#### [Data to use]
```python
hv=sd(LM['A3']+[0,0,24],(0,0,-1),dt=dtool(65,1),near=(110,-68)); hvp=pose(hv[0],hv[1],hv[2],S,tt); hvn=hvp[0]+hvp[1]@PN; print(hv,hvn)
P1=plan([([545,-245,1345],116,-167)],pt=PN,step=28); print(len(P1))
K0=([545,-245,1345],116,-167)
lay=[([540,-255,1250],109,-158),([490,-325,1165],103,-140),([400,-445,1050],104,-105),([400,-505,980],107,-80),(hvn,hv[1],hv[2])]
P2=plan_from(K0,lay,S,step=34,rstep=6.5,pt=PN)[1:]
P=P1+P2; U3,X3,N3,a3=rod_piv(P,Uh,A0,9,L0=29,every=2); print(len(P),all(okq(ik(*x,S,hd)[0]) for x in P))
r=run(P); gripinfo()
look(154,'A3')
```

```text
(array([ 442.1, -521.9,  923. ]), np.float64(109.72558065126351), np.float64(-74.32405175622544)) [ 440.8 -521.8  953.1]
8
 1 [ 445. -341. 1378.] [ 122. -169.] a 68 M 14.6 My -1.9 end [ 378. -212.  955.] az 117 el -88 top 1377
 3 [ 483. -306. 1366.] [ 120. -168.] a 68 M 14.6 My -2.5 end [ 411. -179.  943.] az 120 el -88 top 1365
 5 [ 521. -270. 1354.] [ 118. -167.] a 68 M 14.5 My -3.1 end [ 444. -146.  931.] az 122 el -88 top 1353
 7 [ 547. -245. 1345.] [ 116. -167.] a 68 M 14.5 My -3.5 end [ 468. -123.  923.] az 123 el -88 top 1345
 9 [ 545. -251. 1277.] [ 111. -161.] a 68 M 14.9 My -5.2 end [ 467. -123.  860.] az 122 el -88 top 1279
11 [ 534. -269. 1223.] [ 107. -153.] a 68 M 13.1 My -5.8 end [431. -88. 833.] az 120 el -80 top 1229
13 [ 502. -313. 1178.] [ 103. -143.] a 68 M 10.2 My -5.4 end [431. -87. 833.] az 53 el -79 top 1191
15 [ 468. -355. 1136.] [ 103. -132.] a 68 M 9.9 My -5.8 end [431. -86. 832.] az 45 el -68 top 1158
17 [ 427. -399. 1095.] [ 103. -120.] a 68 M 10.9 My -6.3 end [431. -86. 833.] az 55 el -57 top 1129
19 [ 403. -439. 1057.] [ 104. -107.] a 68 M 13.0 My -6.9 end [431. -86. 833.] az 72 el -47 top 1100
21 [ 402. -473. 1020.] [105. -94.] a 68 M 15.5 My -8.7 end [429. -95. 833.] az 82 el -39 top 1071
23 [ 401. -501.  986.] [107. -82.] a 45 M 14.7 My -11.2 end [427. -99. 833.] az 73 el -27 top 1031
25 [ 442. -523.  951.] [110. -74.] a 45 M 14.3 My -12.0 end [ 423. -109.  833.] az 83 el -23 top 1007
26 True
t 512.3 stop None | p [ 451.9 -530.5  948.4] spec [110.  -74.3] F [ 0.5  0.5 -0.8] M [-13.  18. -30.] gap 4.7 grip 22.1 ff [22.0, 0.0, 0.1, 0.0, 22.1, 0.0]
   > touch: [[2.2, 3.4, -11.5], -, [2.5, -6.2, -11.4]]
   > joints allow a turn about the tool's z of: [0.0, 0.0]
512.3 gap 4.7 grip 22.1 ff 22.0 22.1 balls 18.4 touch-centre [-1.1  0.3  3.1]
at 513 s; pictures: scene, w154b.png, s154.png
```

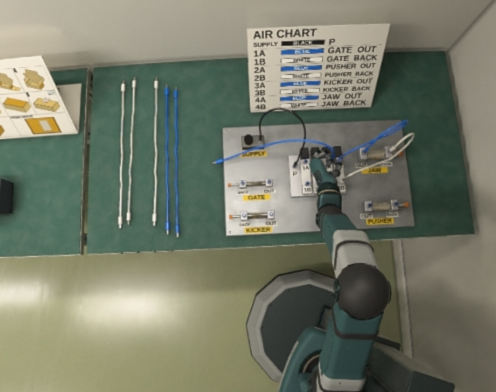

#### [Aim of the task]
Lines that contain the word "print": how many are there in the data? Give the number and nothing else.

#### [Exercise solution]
3